Now, from Reuters, we see this story about Bitcoin (hat tip: Clark Gascoigne). There are strong reasons for suspecting that the collapse of Mt. Gox, once the world’s largest Bitcoin exchange, was a gigantic fraud. The money seems to have disappeared, and Delaware’s ferocious secrecy facilities seem all over it.

“Mt Gox’s tangled web of shell corporations turns the spotlight back to an issue U.S. law enforcement authorities have perennially raised with Congress. Several states, including Delaware, where Karpeles had at least two registered corporations, let foreigners register new corporations without ever setting foot in the United States, relying instead on agents to act as conduits for the companies’ owners.
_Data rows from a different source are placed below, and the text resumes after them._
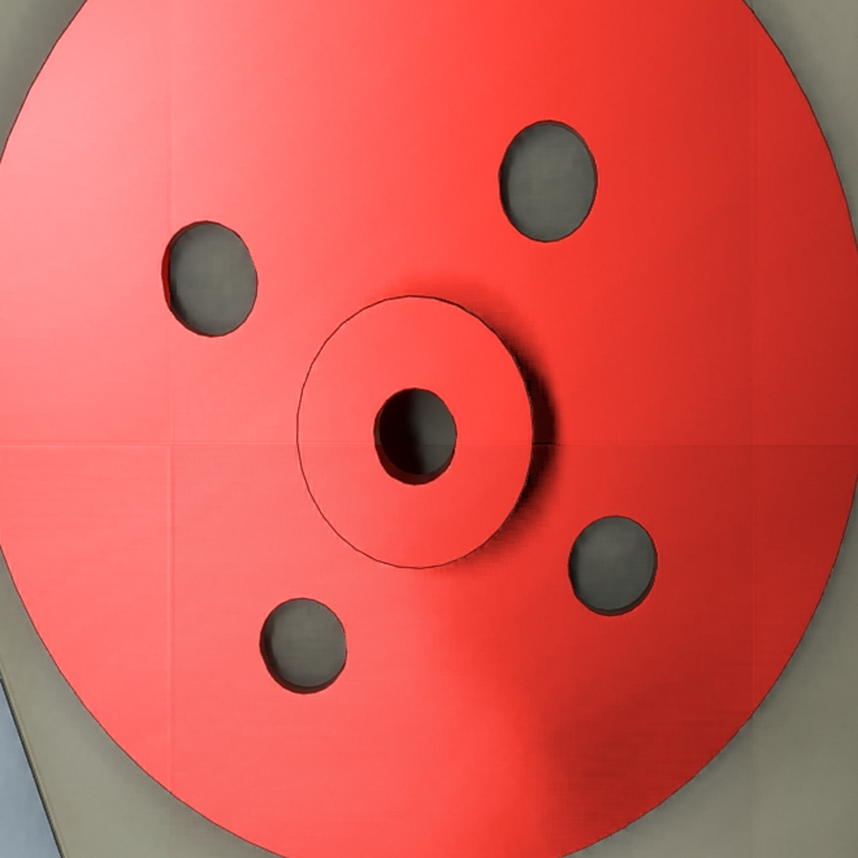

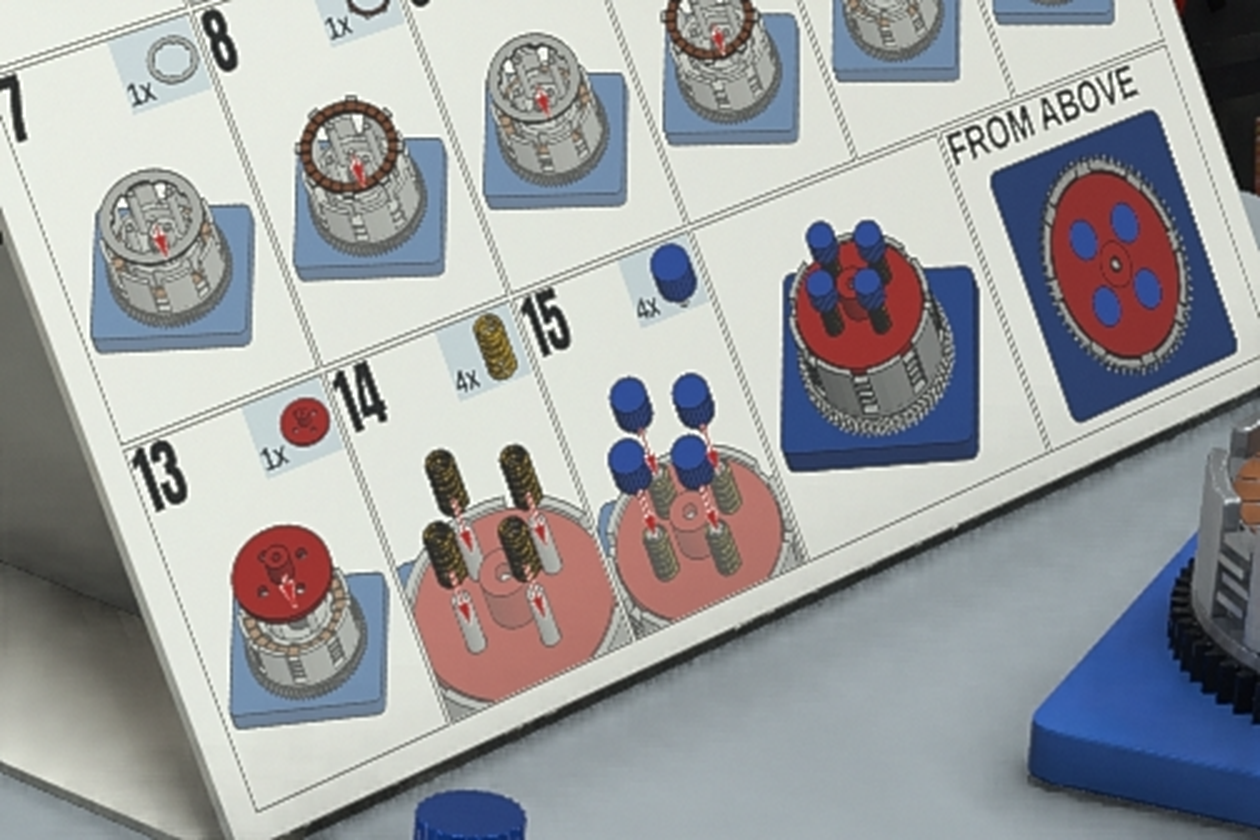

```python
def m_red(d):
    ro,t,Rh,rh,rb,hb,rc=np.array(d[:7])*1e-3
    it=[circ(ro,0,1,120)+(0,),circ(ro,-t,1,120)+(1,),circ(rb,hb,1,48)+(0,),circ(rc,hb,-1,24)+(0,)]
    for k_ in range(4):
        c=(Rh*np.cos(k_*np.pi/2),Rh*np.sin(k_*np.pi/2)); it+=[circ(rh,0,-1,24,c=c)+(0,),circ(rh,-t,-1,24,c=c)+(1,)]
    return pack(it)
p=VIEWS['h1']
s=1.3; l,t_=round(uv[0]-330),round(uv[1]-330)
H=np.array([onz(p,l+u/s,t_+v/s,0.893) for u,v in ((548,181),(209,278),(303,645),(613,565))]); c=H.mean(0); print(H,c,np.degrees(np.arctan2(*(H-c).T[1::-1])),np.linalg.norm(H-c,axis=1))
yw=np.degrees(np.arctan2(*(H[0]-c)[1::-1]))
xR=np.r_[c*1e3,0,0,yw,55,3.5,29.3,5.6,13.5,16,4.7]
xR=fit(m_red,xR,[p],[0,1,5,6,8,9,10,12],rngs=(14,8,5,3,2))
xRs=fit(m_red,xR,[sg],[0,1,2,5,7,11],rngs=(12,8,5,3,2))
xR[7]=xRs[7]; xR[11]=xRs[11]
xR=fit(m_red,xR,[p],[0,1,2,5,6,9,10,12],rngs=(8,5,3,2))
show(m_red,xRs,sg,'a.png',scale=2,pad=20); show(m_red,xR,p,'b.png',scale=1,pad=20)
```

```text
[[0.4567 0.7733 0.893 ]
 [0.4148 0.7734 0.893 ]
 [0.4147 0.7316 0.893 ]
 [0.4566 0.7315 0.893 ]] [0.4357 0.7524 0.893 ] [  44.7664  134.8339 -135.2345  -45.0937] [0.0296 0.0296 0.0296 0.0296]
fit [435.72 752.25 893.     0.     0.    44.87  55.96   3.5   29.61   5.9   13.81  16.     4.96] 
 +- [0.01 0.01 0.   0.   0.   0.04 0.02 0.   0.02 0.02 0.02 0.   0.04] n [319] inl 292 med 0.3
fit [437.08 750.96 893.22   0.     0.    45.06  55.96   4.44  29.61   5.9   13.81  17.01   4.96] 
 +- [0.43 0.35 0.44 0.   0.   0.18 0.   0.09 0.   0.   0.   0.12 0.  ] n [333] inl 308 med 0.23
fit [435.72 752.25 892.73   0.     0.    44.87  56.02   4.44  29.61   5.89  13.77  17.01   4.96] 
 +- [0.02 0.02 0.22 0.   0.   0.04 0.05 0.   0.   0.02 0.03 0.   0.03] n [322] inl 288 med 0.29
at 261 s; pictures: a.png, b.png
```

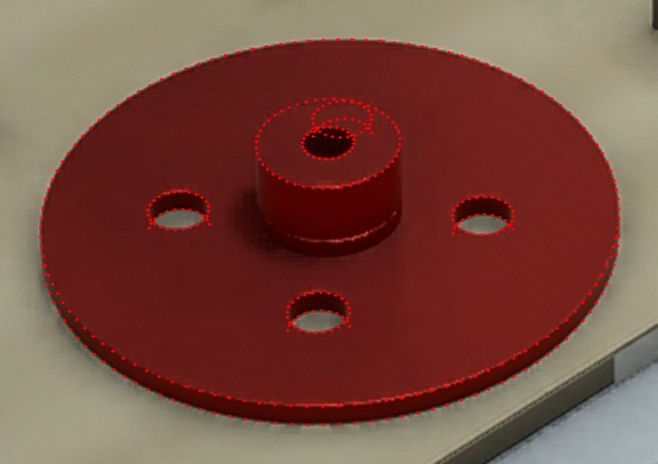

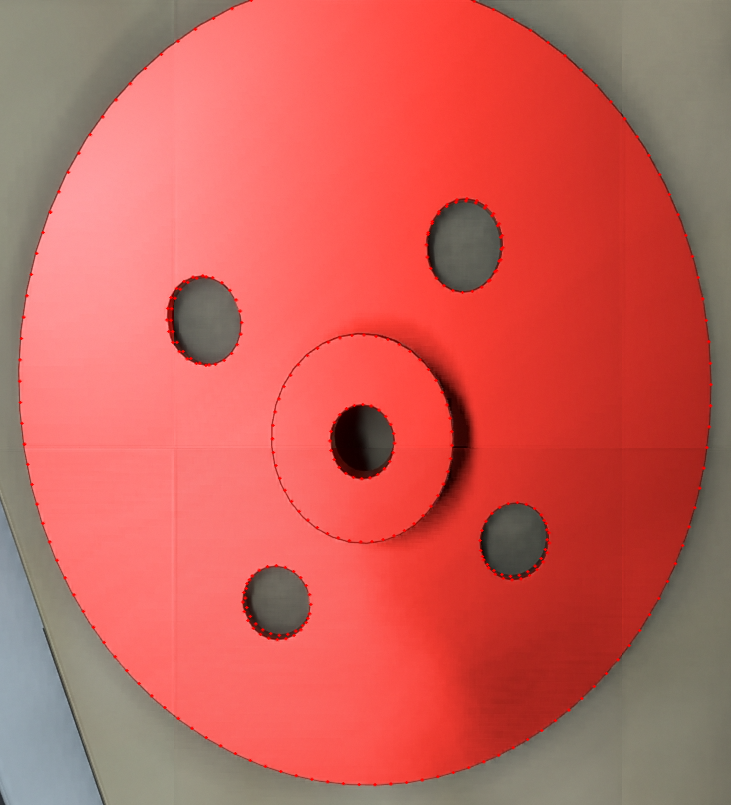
The agents send along documents like lawsuits and other business communications addressed to the companies but keep no records themselves. They do not keep track of who the company’s true beneficial owner may be. When investigators want to find out more about these companies’ activities, the only information they can get from the agents is contact information for whatever overseas entity has been designated to receive correspondence about the company.

Such is the structure of Mutum Sigillum, a company Karpeles registered in Delaware. He used it to interact with a U.S. bank through Dwolla, an online payment network. Real money passed through Mutum Sigillum (which means “worthless little symbol” in Latin) but it left almost no paper trail in the United States.”

Some U.S. lawmakers are determined to crack down on this dirty business in Delaware, Nevada and other places. But there are a lot of powerful opponents, of course.